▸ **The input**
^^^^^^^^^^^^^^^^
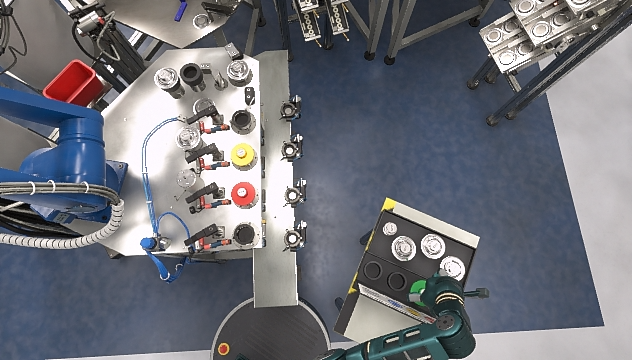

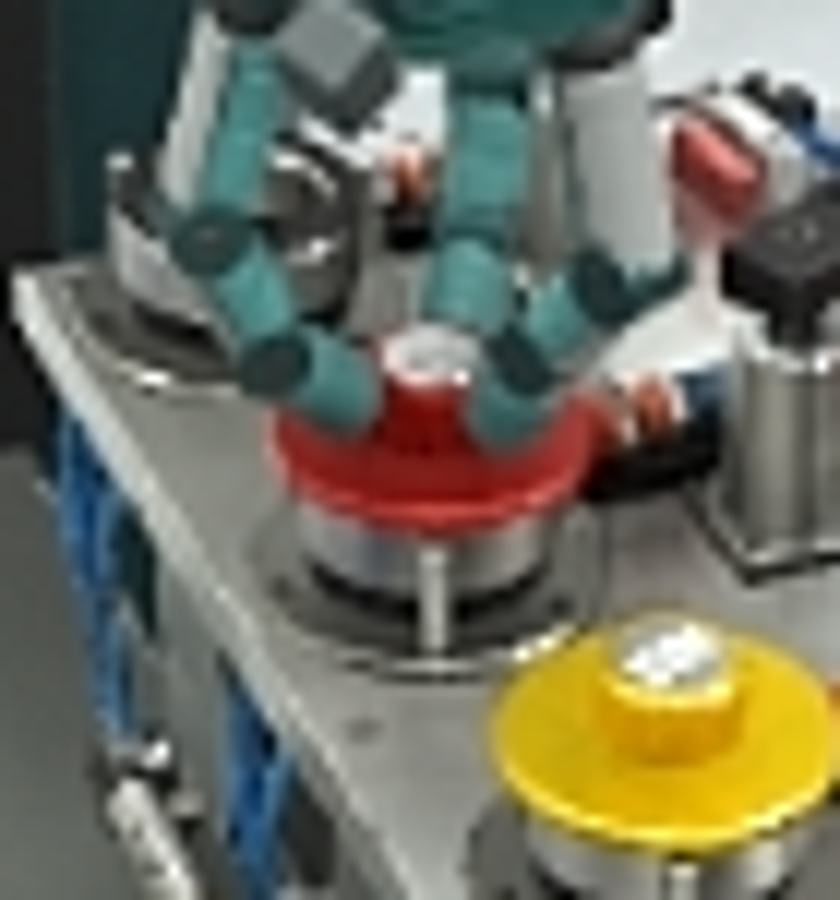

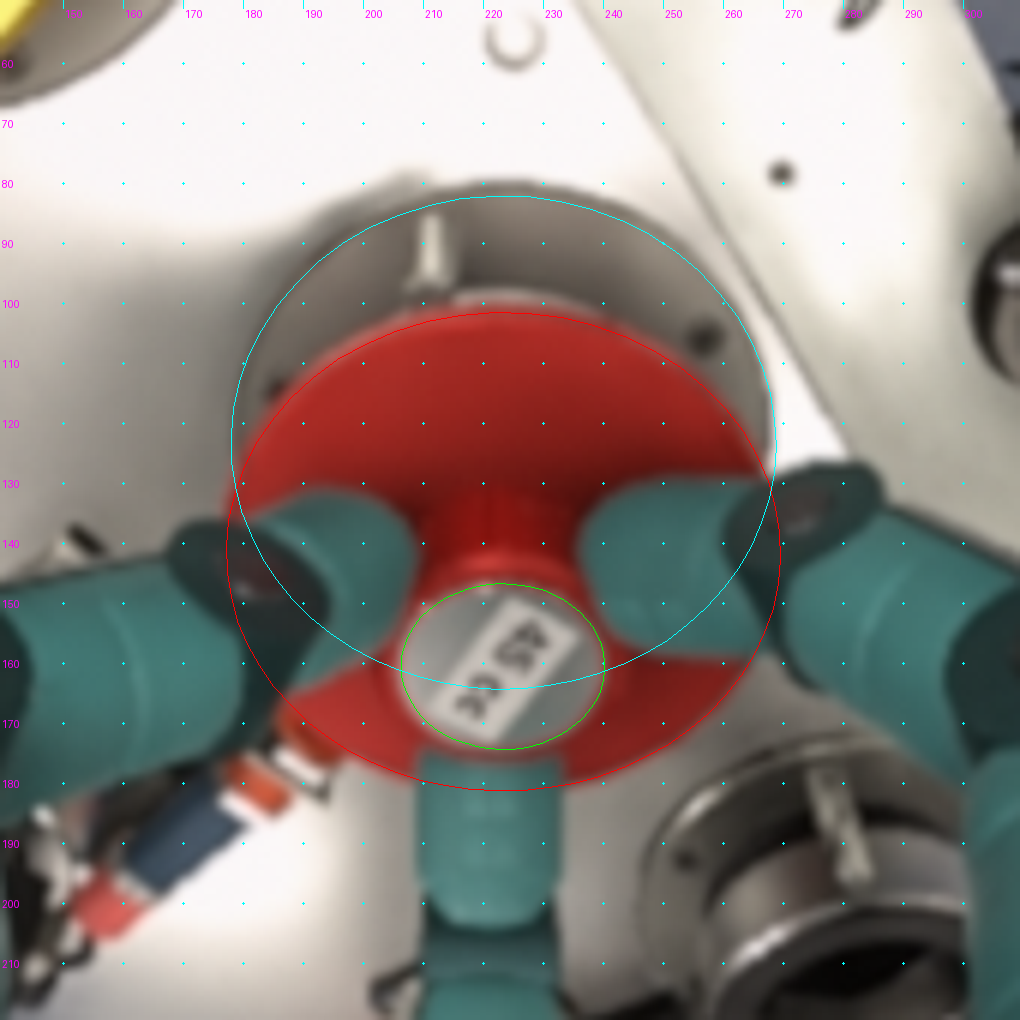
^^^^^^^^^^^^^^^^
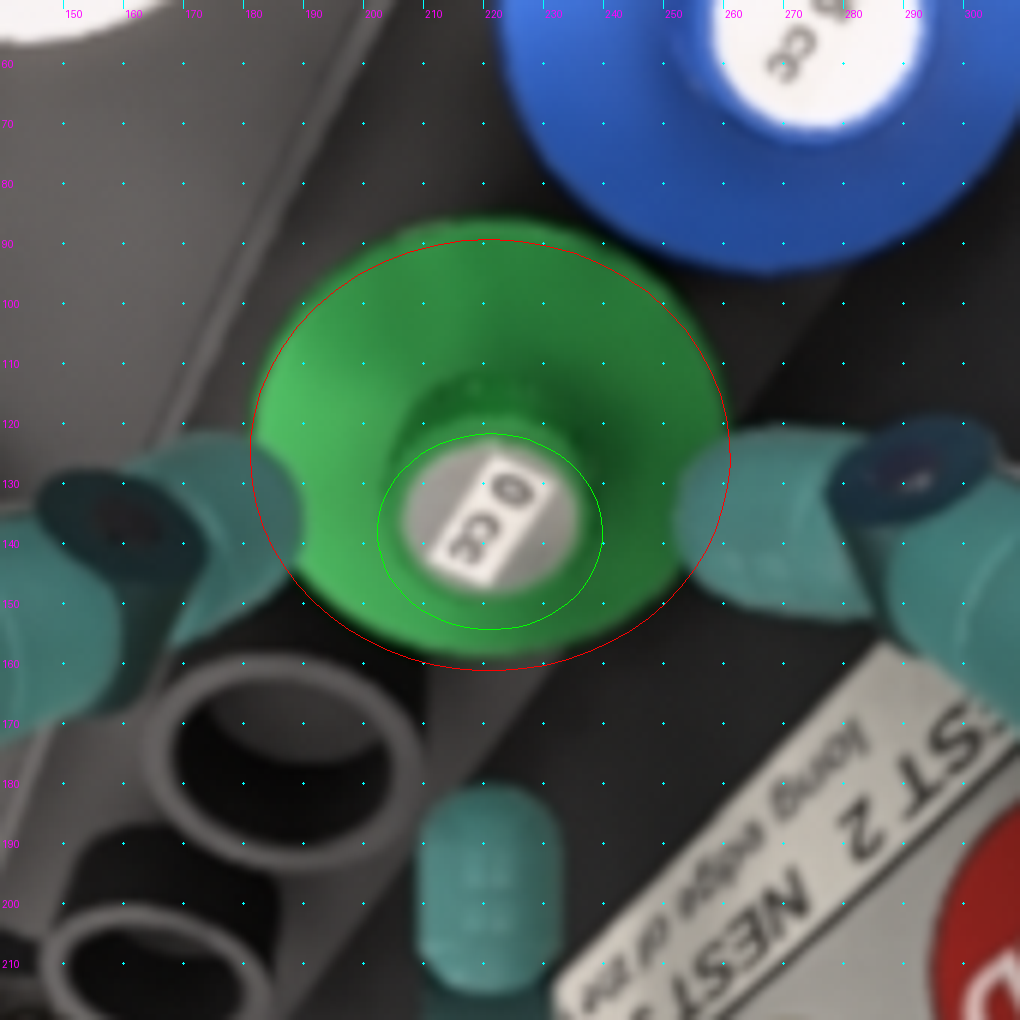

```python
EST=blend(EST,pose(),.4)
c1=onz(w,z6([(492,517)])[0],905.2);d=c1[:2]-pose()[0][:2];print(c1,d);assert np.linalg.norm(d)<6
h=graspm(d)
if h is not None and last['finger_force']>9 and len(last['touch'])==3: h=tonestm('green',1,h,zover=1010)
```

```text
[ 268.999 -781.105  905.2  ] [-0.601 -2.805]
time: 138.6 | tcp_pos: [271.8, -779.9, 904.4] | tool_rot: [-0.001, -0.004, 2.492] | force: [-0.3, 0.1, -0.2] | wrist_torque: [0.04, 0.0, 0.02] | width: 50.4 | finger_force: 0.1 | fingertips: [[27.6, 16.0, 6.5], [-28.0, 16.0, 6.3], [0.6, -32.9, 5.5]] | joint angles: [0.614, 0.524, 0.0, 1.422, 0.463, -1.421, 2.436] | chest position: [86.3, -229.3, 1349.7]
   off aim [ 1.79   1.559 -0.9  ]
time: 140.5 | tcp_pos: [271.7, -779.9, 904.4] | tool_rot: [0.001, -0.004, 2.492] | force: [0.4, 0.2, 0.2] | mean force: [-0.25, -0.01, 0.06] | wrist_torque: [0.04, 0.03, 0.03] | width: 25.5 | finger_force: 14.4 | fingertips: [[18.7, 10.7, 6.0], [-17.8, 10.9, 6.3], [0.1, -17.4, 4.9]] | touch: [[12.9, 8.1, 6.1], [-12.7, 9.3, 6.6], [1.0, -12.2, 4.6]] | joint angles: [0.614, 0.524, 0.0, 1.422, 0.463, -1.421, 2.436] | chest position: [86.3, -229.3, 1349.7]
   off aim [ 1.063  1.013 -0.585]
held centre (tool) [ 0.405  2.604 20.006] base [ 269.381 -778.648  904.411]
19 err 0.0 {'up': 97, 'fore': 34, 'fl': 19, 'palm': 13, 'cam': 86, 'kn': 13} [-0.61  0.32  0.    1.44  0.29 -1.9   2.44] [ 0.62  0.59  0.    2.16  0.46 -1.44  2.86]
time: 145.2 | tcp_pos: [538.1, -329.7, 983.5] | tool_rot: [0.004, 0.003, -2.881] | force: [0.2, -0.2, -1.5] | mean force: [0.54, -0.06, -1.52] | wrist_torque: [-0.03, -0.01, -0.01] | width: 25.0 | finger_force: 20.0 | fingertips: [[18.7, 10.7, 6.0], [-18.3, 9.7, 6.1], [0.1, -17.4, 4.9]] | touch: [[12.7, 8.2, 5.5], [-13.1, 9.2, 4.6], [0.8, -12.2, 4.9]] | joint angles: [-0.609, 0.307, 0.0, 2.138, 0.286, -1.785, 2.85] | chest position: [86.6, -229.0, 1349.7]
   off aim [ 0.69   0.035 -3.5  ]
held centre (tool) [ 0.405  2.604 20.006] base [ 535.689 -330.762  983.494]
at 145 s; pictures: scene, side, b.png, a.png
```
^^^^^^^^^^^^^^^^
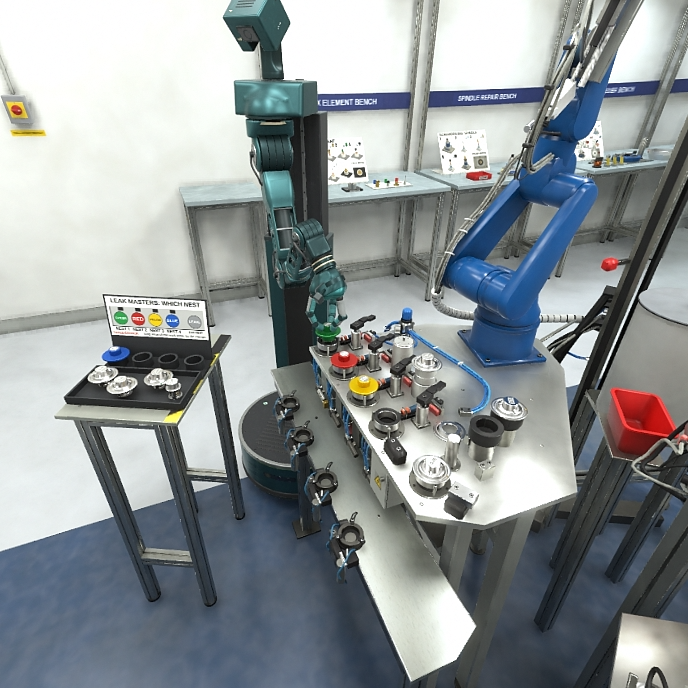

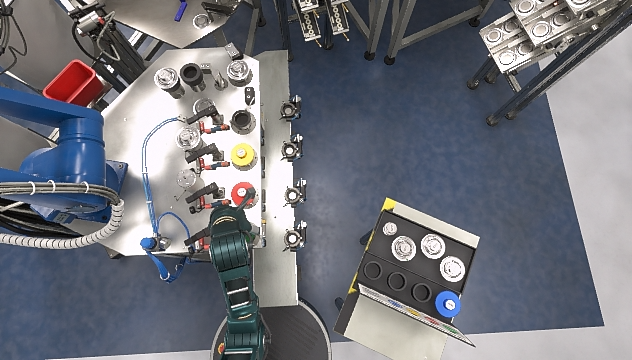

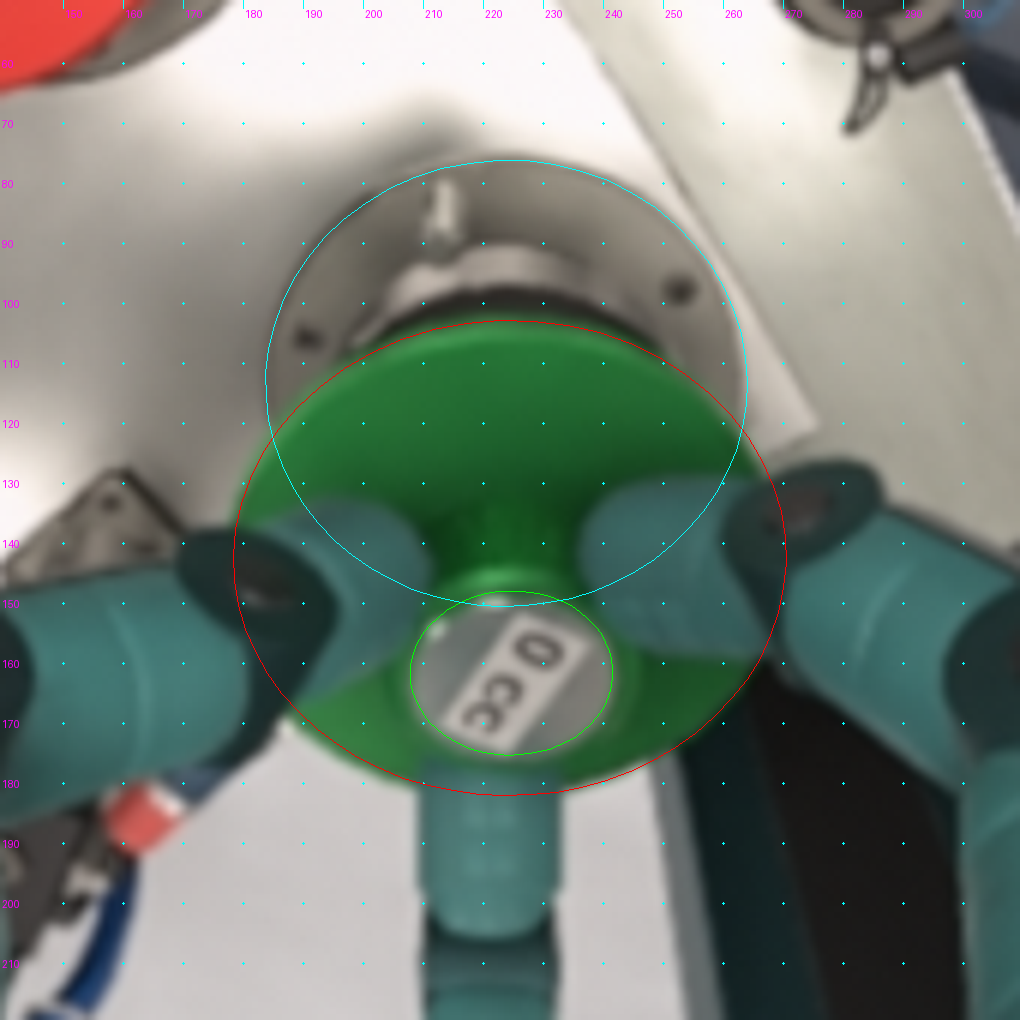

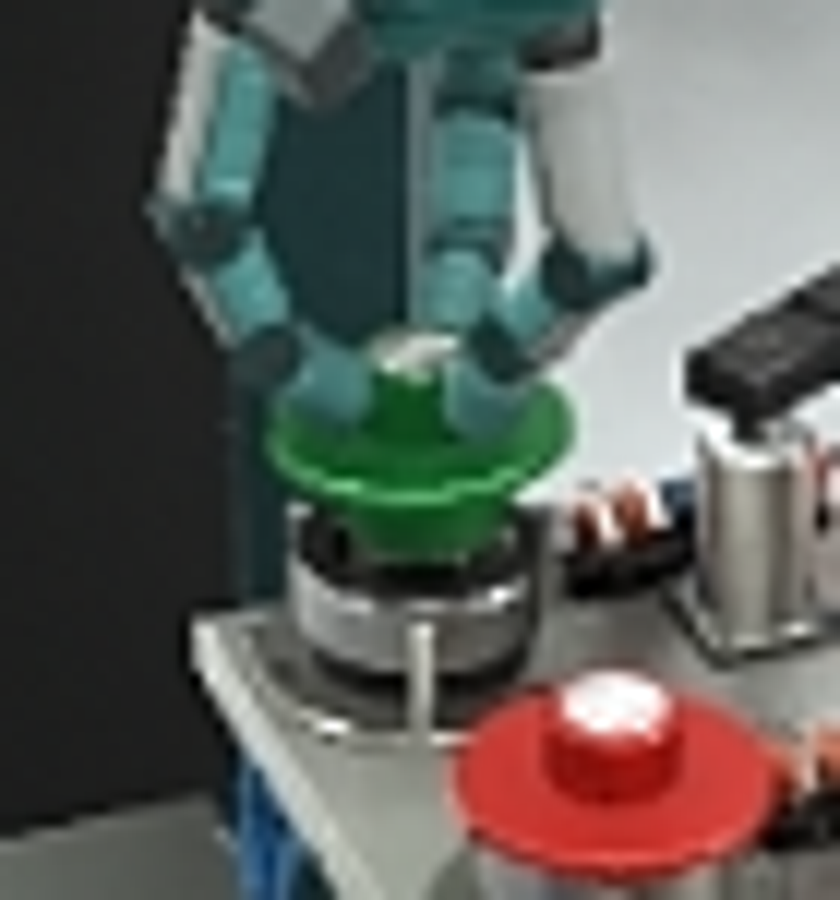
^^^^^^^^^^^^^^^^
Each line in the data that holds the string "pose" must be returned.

EST=blend(EST,pose(),.4)
c1=onz(w,z6([(492,517)])[0],905.2);d=c1[:2]-pose()[0][:2];print(c1,d);assert np.linalg.norm(d)<6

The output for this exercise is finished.